Written by Sayan Mitra, Sasa Misailovic, Lizzie Roehrs
Autonomous systems are poised to transform transportation, manufacturing, entertainment, and agriculture; however, developing reliable autonomous systems requires a building full of engineers. Doing so requires a very different level of effort than creating comparable mobile apps. CSL Professor Sayan Mitra and CS Assistant Professor Sasa Misailovic are exploring new programming languages and tools that aim to make it easier to build autonomous systems and therefore broaden participation in that enterprise.
“The core of any programming system is the ‘abstractions’ -- the building blocks of code or functions that can be used by programmers to build larger functions, libraries, applications, and systems,” says Mitra, an Electrical and Computer Engineering professor. “The abstractions of a language define the mindset, the units of thought, the core concepts.”
Mitra says an example of this is the x86 assembly language or instruction set that defines the operations can be performed on data and how data can be moved between the CPU and the memory.
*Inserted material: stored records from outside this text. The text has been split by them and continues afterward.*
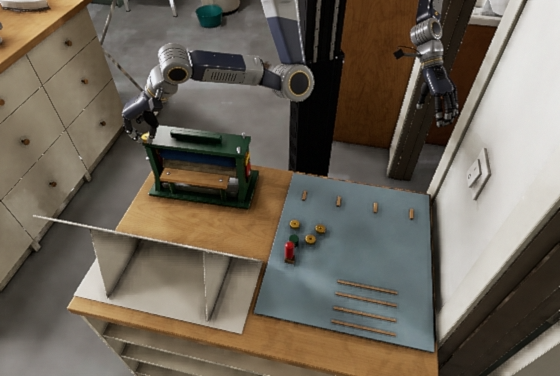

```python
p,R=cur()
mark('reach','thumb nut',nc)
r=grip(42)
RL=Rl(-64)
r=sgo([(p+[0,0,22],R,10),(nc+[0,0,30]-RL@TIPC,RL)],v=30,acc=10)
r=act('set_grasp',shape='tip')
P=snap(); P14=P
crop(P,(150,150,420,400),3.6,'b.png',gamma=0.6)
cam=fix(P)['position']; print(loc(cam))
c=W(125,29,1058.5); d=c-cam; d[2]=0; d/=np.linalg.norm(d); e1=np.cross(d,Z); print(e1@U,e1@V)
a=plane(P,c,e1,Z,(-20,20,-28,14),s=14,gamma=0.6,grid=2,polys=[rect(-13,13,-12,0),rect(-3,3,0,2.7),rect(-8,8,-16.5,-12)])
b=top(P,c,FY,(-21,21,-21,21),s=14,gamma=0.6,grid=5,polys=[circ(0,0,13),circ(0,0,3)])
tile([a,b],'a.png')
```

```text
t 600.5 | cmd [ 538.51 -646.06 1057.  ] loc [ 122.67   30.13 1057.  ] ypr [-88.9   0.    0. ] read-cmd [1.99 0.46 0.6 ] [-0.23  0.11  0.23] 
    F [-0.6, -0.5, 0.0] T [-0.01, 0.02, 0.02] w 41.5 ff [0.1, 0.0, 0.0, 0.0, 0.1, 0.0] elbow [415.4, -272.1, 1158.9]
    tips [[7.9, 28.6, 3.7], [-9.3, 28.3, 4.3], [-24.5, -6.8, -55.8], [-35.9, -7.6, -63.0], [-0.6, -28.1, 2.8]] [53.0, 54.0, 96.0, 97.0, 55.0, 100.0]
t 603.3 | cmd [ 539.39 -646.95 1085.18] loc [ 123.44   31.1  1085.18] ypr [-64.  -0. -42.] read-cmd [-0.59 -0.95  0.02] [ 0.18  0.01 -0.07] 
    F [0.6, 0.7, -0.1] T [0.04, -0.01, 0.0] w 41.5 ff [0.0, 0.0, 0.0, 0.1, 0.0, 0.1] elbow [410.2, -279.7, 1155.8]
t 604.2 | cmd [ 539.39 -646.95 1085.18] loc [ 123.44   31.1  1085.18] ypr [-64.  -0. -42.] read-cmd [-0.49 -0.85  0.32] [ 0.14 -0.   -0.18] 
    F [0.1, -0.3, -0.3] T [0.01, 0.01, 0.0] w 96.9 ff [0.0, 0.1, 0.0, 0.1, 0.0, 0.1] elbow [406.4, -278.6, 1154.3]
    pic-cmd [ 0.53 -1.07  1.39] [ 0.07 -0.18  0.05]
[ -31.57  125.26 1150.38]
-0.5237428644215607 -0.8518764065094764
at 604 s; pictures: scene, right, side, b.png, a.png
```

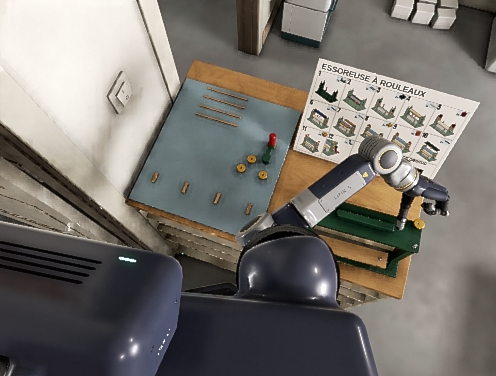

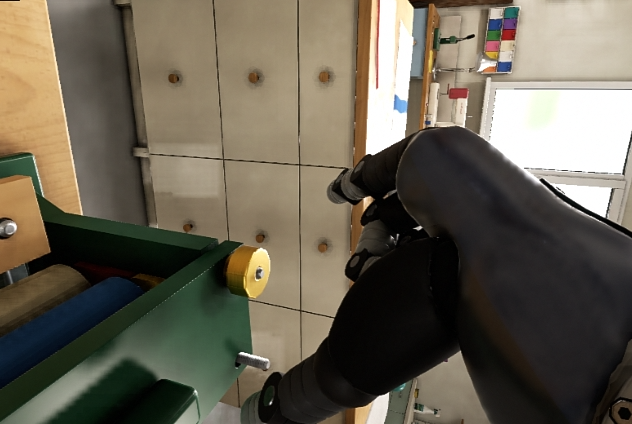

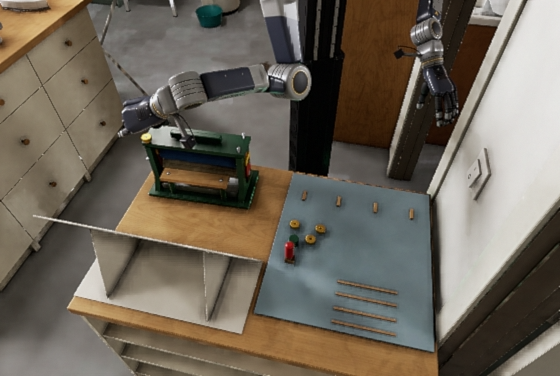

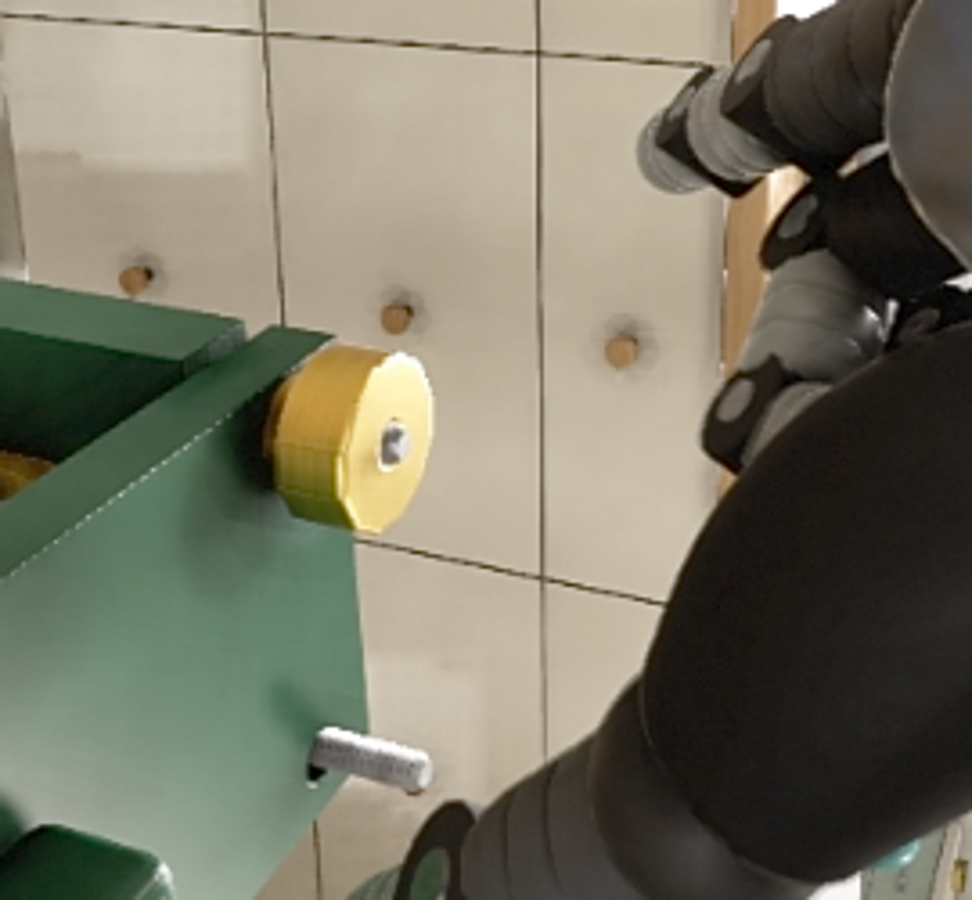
This makes it possible to run the same application program, such as the popular game ‘Among Us’, on different computers, even from different manufacturers (Apple and Android).
“For robotics and autonomous systems, we do not yet have good abstractions. Impressive applications are developed, but they are hyper-targeted for a specific hardware platform,” says Misailovic. “This not only makes it difficult to port applications, it also complicates debugging and verification.”
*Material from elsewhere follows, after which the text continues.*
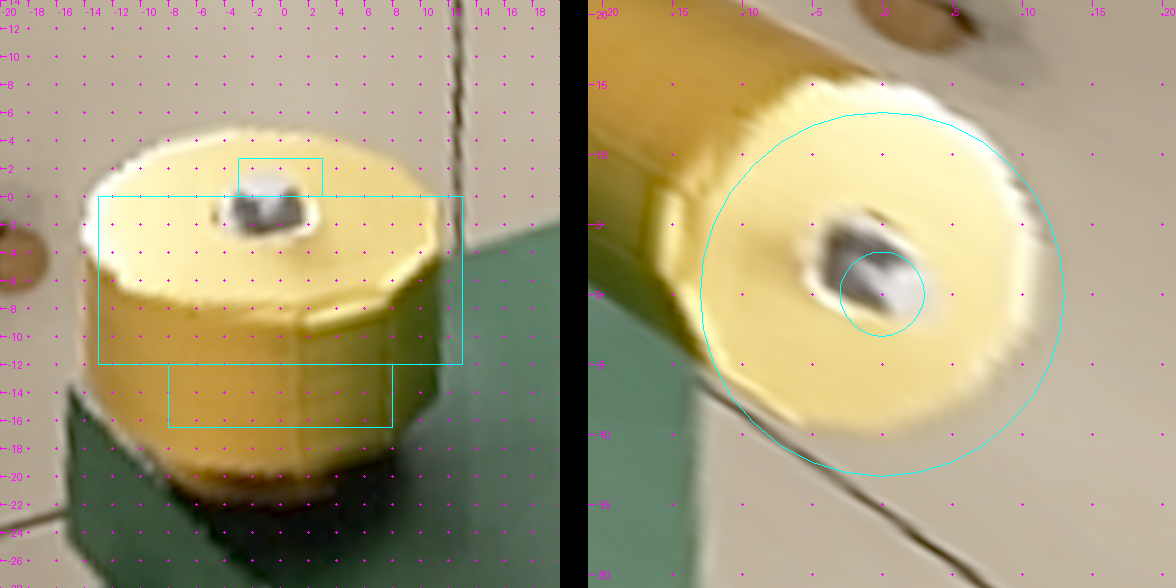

In their recent paper published in OOPSLA 2020, Mitra and Misailovic and their graduate students Ritwika Ghosh and Chiao Hsieh, have proposed a new programming language called “Koord for distributed robotics” that provides abstractions for control and coordination that addresses some of these issues. For example, Koord, a formation flight application -- like the ones used for drone shows -- can be written in just 10 lines of Koord code. This code can then be deployed on actual drones or simulated.
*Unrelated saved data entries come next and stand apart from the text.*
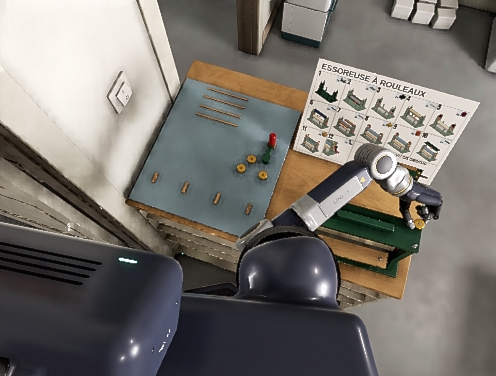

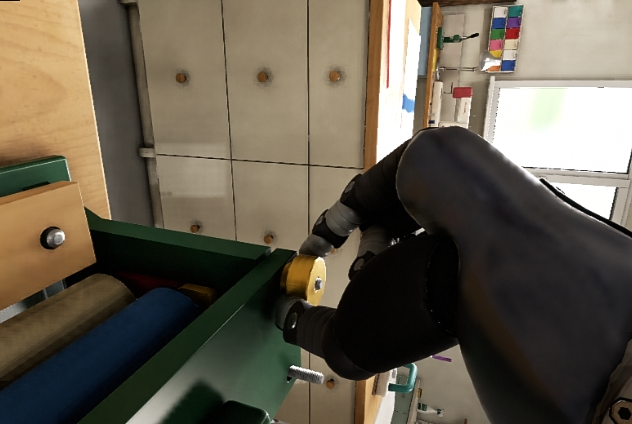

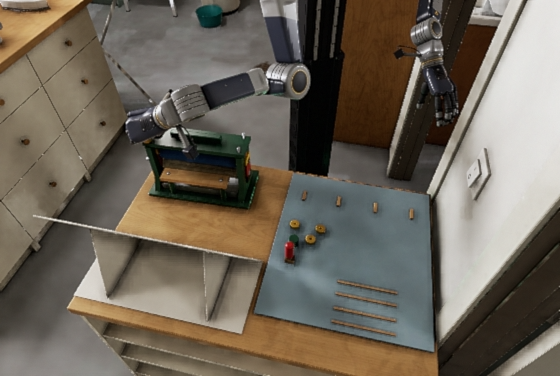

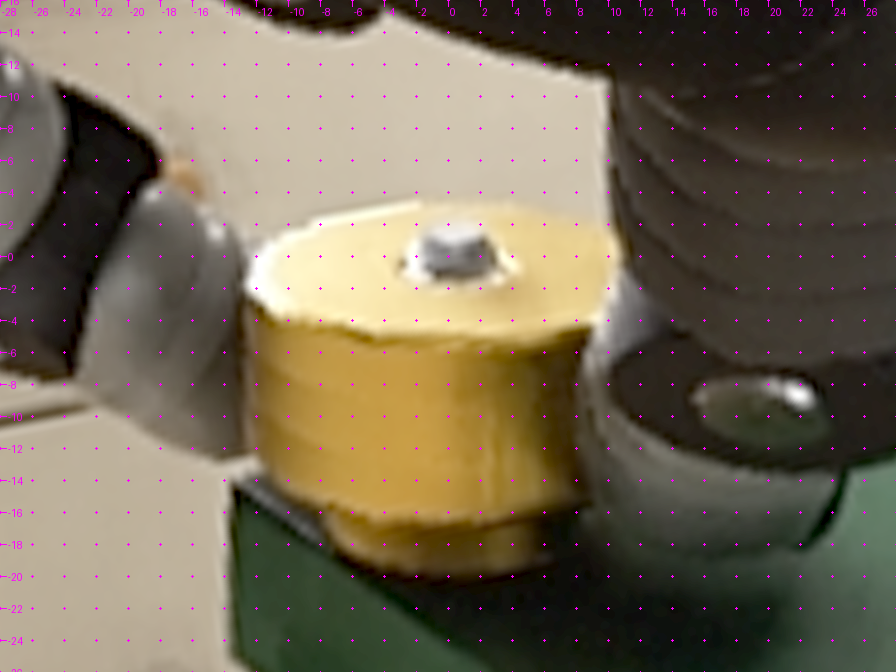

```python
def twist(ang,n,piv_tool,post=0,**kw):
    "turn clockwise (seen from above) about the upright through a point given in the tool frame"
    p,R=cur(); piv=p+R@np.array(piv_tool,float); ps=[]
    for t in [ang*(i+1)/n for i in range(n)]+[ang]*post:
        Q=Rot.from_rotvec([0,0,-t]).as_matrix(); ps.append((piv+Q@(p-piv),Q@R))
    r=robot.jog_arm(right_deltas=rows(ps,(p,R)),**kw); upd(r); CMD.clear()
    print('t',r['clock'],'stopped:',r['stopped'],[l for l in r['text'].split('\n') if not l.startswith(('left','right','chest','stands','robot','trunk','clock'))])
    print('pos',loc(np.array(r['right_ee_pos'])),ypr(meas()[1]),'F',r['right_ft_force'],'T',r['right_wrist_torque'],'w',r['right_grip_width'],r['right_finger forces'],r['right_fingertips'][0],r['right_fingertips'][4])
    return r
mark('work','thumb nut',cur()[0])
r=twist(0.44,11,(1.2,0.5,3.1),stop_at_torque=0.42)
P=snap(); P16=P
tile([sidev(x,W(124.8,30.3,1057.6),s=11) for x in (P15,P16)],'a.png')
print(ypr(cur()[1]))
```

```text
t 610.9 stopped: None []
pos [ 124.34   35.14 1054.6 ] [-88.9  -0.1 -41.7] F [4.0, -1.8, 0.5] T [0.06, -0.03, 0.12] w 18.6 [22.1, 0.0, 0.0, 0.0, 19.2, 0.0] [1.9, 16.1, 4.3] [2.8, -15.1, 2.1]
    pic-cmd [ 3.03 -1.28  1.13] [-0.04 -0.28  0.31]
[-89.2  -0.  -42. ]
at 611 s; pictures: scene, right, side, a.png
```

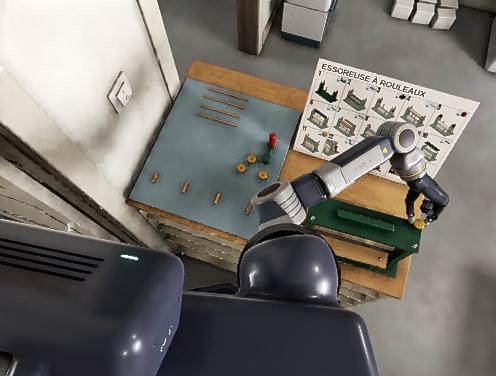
There are several other applications discussed in the paper. A distributed delivery application is only about 40 lines and has shown how the same application can be compiled and ported to quadcopters and ground vehicles. Koord is a part of the CyPhyHouse (a toolchain that aims to provide similar programming, debugging, and deployment benefits for distributed mobile robotic applications) project which is led by Mitra and Geir Dullerud of CSL.
“One of the key challenges for safety and reliability in autonomous systems is coping with uncertainty,” says Mitra. “In the new NSF project, we focus on three important forms of uncertainty: Noisy data from sensors and perception modules, asynchrony of distributed computation, and heuristic computation of the software that makes decisions.”
These sources bring various challenges for developing and validating software modules of autonomous systems. To address these challenges, they propose a language-based framework for analysis of programs for autonomous systems that treats quantification and management of uncertainty as first-class-citizens.
“Our main insight is to combine logic-based verification techniques with probabilistic program analysis,” says Misailovic. “Previously, my students and I have worked on languages and verification techniques for probabilistic distributed systems and computer networks. Our goal in this project is to integrate these techniques with emerging approaches for statistical model checking to answer complex verification queries in an automated fashion.”
Mitra and Misailovic plan to evaluate their techniques on real robots, in CyPhyHouse, and also the GEM autonomous vehicle platform. This combination of principled reasoning techniques and real-world evaluation will help them build the first end-to-end reasoning framework that can inform not only verification and inference, but also data collection for refining further verification and/or user’s complex programs.
This framework will help them educate students and researchers in programming languages, formal methods, and cyber-physical systems through new course materials and tutorials on its demonstrated results.